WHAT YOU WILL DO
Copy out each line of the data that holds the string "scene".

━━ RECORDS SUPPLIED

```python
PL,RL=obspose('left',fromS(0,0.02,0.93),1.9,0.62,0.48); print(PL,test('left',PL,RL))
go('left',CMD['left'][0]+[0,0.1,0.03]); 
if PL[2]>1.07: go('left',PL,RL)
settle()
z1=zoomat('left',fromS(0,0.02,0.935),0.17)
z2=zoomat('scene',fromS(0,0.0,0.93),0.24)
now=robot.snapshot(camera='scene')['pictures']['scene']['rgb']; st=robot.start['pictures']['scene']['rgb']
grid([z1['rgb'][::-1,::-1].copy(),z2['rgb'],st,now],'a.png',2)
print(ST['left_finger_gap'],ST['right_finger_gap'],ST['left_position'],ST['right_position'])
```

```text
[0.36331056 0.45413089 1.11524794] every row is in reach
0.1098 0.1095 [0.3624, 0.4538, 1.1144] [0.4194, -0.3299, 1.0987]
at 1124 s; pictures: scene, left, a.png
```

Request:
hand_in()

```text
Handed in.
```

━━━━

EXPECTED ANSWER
z2=zoomat('scene',fromS(0,0.0,0.93),0.24)
now=robot.snapshot(camera='scene')['pictures']['scene']['rgb']; st=robot.start['pictures']['scene']['rgb']
at 1124 s; pictures: scene, left, a.png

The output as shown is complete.